A Black Woman Traces Her Nazi Heritage
In My Grandfather Would Have Shot Me, adoptee Jennifer Teege recounts her journey of discovery after learning her biological grandfather was mass murderer Amon Goeth.
Erin Aubry Kaplan
The first thing to know about Jennifer Teege and journalist Nikola Sellmair’s My Grandfather Would Have Shot Me: A Black Woman Discovers Her Family’s Nazi Past is this: The main title, compelling as it is, doesn’t accurately reflect this book. Not because infamous Nazi commandant and war criminal Amon Goeth, whom Jennifer Teege discovers in mid-life is her grandfather, wouldn’t have shot a black person like her — he almost certainly would have. It’s just that the title is the only remotely sensational thing about this memoir – a discomfiting but clear-eyed journey of self-discovery and identity reconciliation that first-time author Teege relates with admirable straightforwardness and equanimity, and nary a shred of sensationalism. Given the inherent horror of any Holocaust story and the sheer number of them published, it’s quite a feat.
The journey begins in 2008, when Teege stumbles across a biography of her biological mother. Monika Hertwig, born Monika Goeth, is described as the daughter of a mass murderer named Amon Goeth who oversaw the Plaszow concentration camp in Nazi-occupied Poland during World War II. Teege is black – her birth father is Nigerian – and though she was adopted by a German family at age 7 and lost touch with her first family, her memories of them are vivid, if incomplete. Skimming the book, she recognizes another name and face: her grandmother Ruth Irene Goeth, the biological relative she loved most as a child. Monika is the product of Ruth Irene’s longtime love affair with Amon Goeth, a man Teege never knew anything about — until now. Like most adoptees, she’s always had plenty of questions about her birth family; she just didn’t expect to get these answers.

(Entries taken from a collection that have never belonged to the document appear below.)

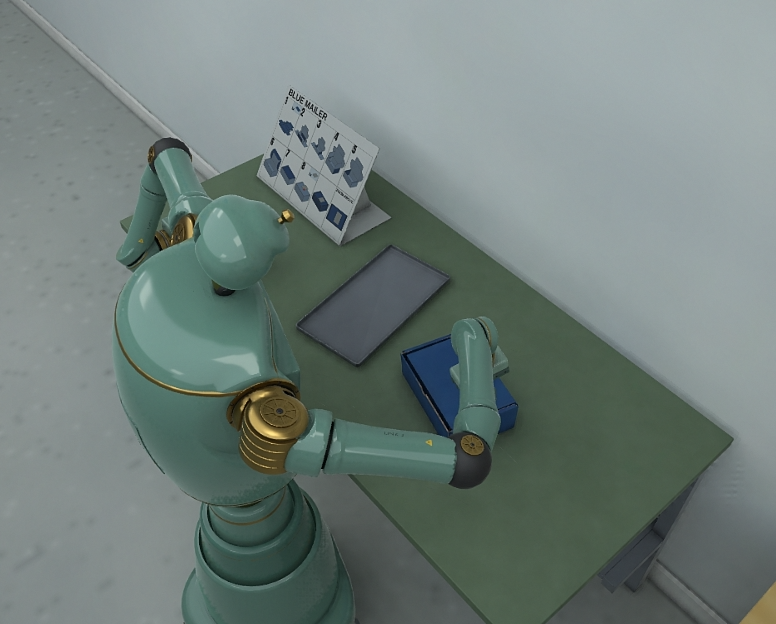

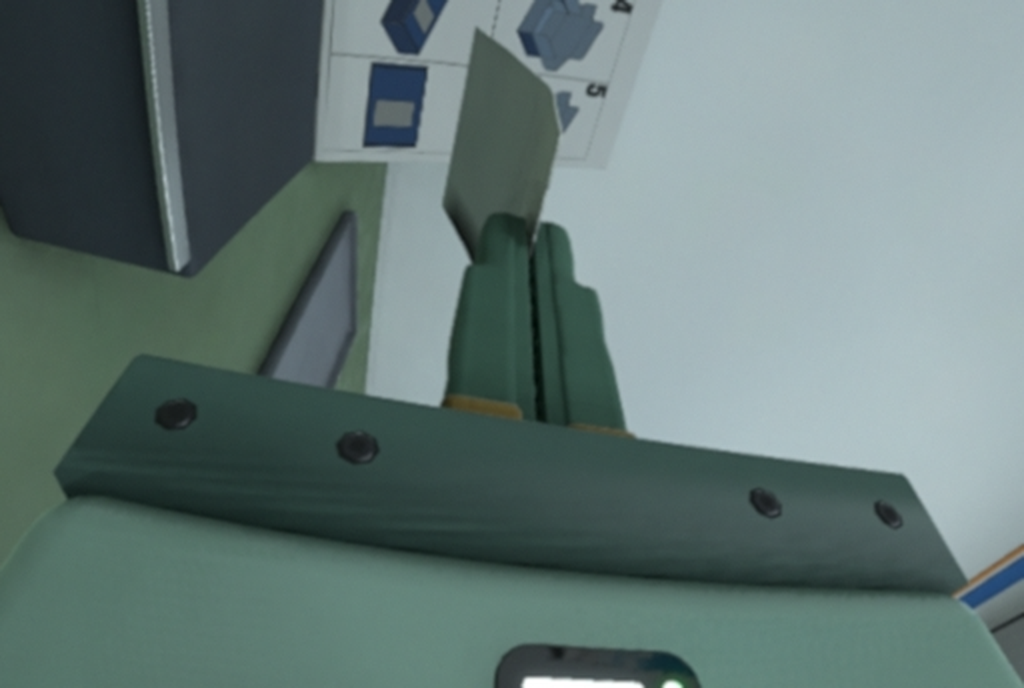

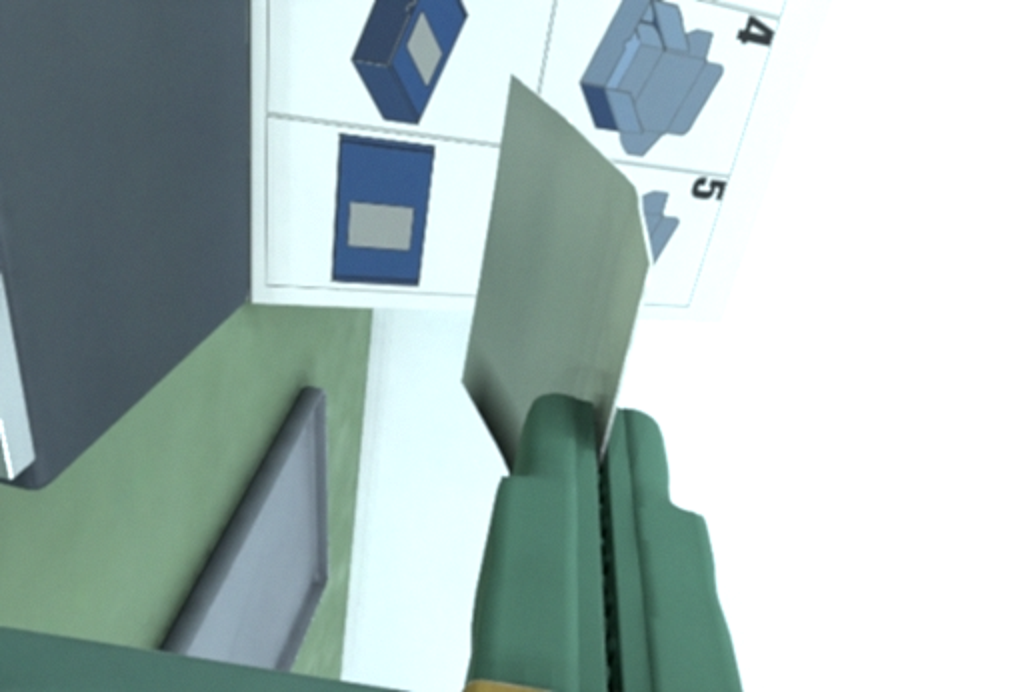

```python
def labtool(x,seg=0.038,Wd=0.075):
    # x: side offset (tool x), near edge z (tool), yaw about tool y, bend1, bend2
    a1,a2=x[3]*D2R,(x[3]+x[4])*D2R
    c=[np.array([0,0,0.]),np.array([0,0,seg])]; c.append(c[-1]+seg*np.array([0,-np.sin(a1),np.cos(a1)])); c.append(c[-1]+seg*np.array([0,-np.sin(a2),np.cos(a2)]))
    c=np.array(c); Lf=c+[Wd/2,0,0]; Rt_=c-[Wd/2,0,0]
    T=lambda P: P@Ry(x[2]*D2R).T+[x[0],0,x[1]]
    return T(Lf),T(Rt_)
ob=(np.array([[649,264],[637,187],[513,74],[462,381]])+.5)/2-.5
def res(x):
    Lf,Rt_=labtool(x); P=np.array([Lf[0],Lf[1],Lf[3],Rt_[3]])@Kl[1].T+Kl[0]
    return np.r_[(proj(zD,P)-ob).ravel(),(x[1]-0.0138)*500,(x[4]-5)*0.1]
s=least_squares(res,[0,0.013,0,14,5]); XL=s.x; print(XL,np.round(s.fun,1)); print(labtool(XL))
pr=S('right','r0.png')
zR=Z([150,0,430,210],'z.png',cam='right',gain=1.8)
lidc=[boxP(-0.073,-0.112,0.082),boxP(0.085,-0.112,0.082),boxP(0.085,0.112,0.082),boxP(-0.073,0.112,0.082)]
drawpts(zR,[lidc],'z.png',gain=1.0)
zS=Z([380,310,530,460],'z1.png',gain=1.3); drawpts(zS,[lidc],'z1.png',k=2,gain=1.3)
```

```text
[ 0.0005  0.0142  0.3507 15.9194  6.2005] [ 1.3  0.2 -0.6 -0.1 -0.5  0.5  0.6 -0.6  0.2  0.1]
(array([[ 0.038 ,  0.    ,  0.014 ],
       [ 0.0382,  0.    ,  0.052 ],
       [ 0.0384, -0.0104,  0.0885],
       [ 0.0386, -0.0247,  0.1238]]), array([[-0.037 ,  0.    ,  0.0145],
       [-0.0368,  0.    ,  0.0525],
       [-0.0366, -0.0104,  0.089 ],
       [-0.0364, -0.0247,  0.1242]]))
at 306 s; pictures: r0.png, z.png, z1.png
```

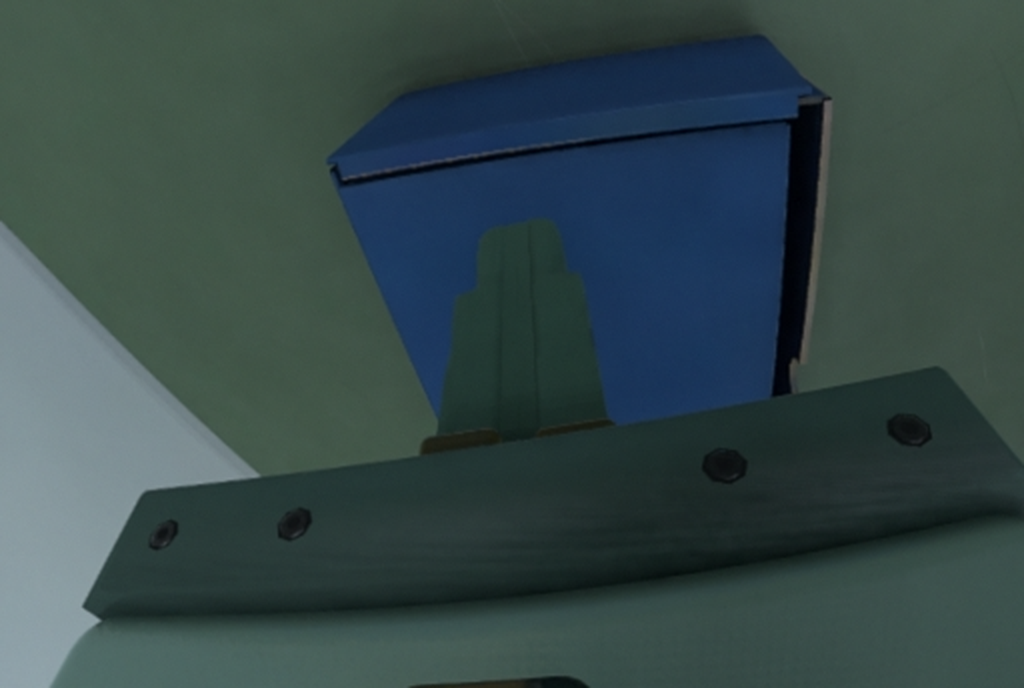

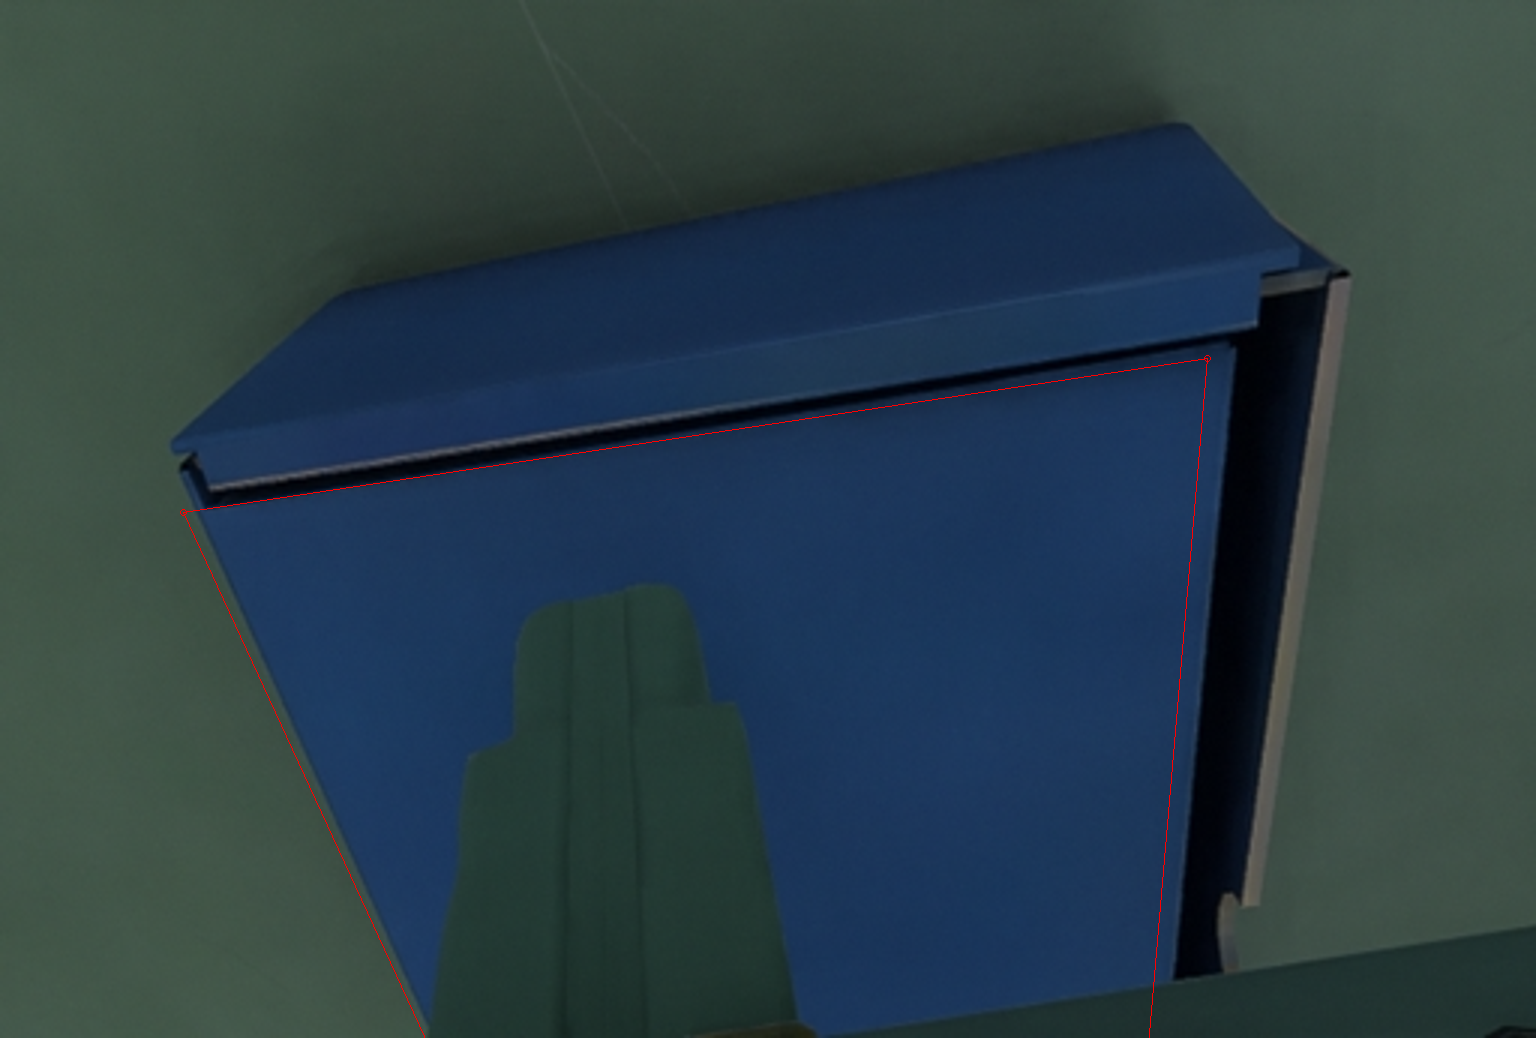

One of the notable things about this book is how the narrative continues to surprise. Teege, who works in advertising, comes off as serious-minded, a planner and a doer who doesn’t like to leave anything to chance.Yet each revelation about Amon Goeth reverberates throughout the family chain and forces her to reevaluate what she thinks she knows, and feels, about her German relatives. One by one, the dots keep connecting, and to her credit, Teege never averts her gaze. She wrestles openly with big questions that really have no answers, chiefly how her grandmother or anyone could have embraced someone as monstrous as Amon. And if Teege loves Ruth Irene, which she does, what does that say about her? What are the limits of forgiveness?
For all the gruesome history covered in this book about Amon Goeth – he was memorably played by Ralph Fiennes in the movie Schindler’s List—the overall story is subtler than that. Armed with her new knowledge, Teege must reassess not just the relationships in her family but also her own relationship to the darkest chapter in German history, something that had previously been an abstraction. In all of this, Teege suffers a kind of loss – of innocence, of the memory of her beloved grandmother – which compounds the devastation of visiting the sites of death camps in Poland and Germany that Amon Goeth oversaw. Those scenes are rendered even more surreal because it seems so improbable that Teege, a black woman, would have any connection to the seat of Nazi power. Yet she does.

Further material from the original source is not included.